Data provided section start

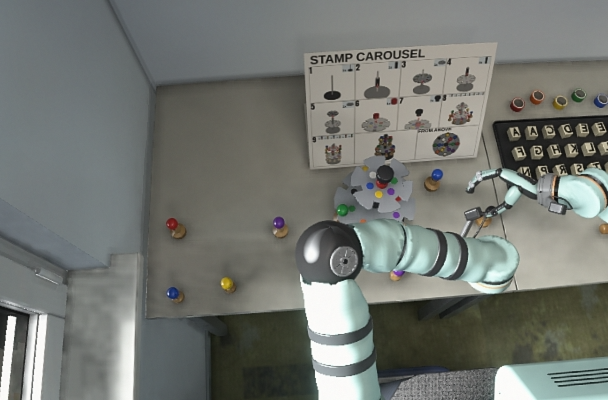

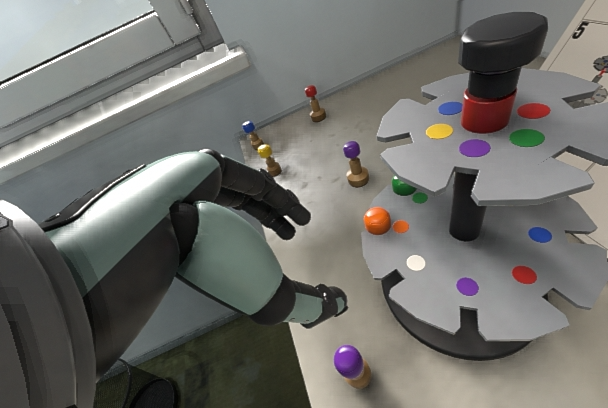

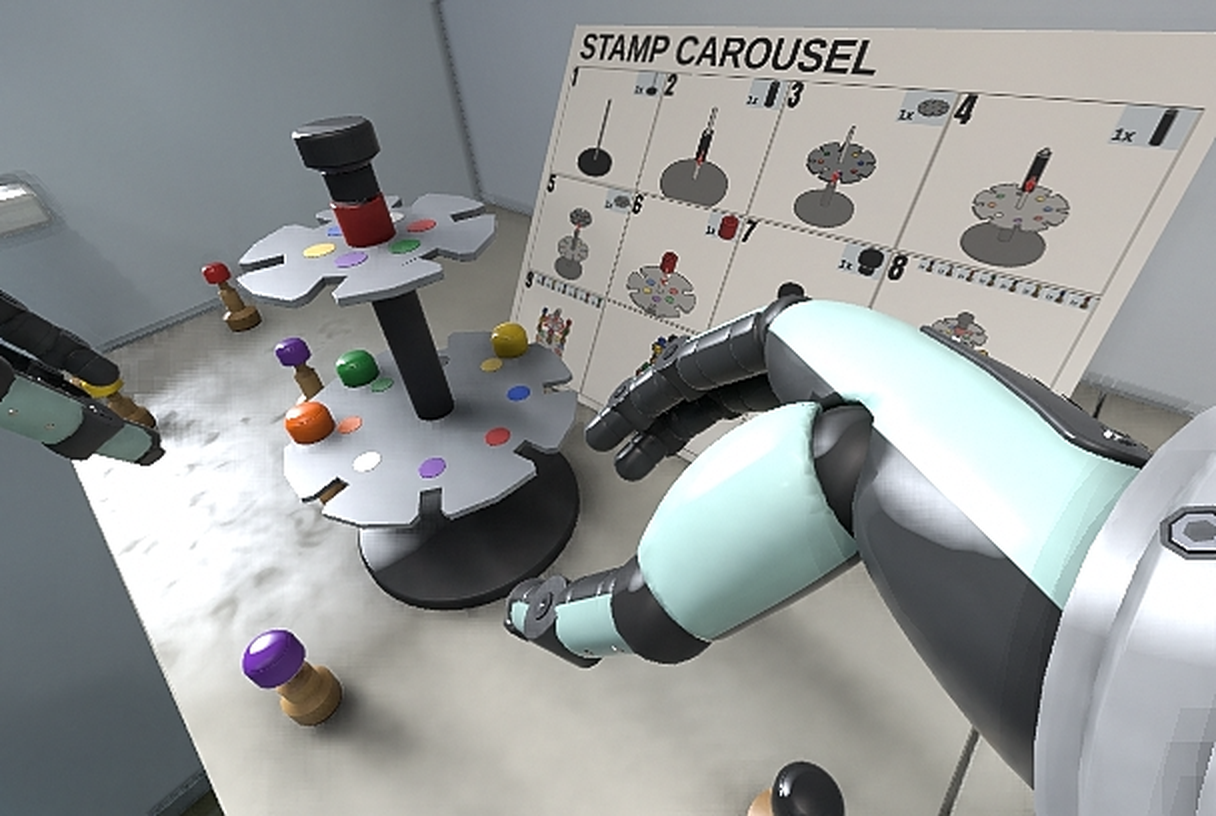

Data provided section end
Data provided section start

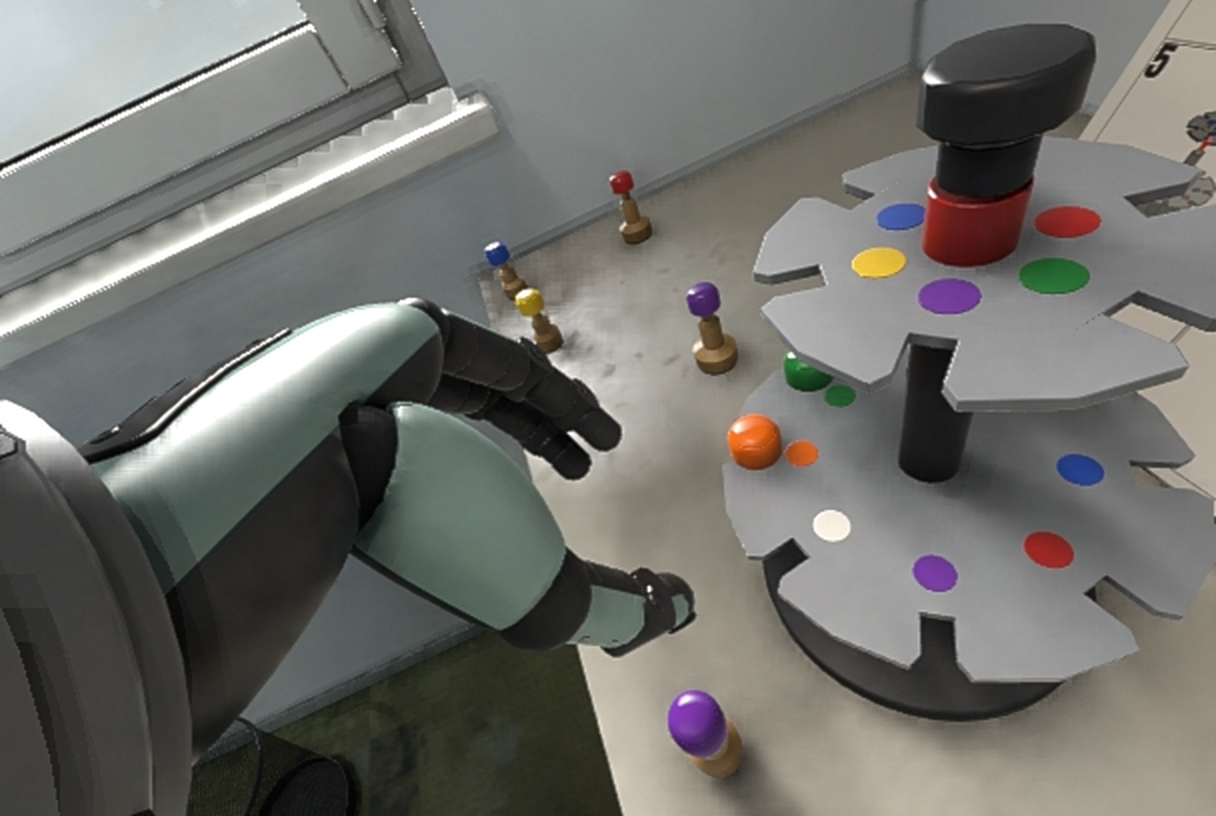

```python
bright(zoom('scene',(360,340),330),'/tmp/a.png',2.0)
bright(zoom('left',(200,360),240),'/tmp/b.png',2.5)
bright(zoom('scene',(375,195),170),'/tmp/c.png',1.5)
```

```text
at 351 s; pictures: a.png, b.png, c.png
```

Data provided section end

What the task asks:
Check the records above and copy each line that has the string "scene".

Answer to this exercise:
bright(zoom('scene',(360,340),330),'/tmp/a.png',2.0)
bright(zoom('scene',(375,195),170),'/tmp/c.png',1.5)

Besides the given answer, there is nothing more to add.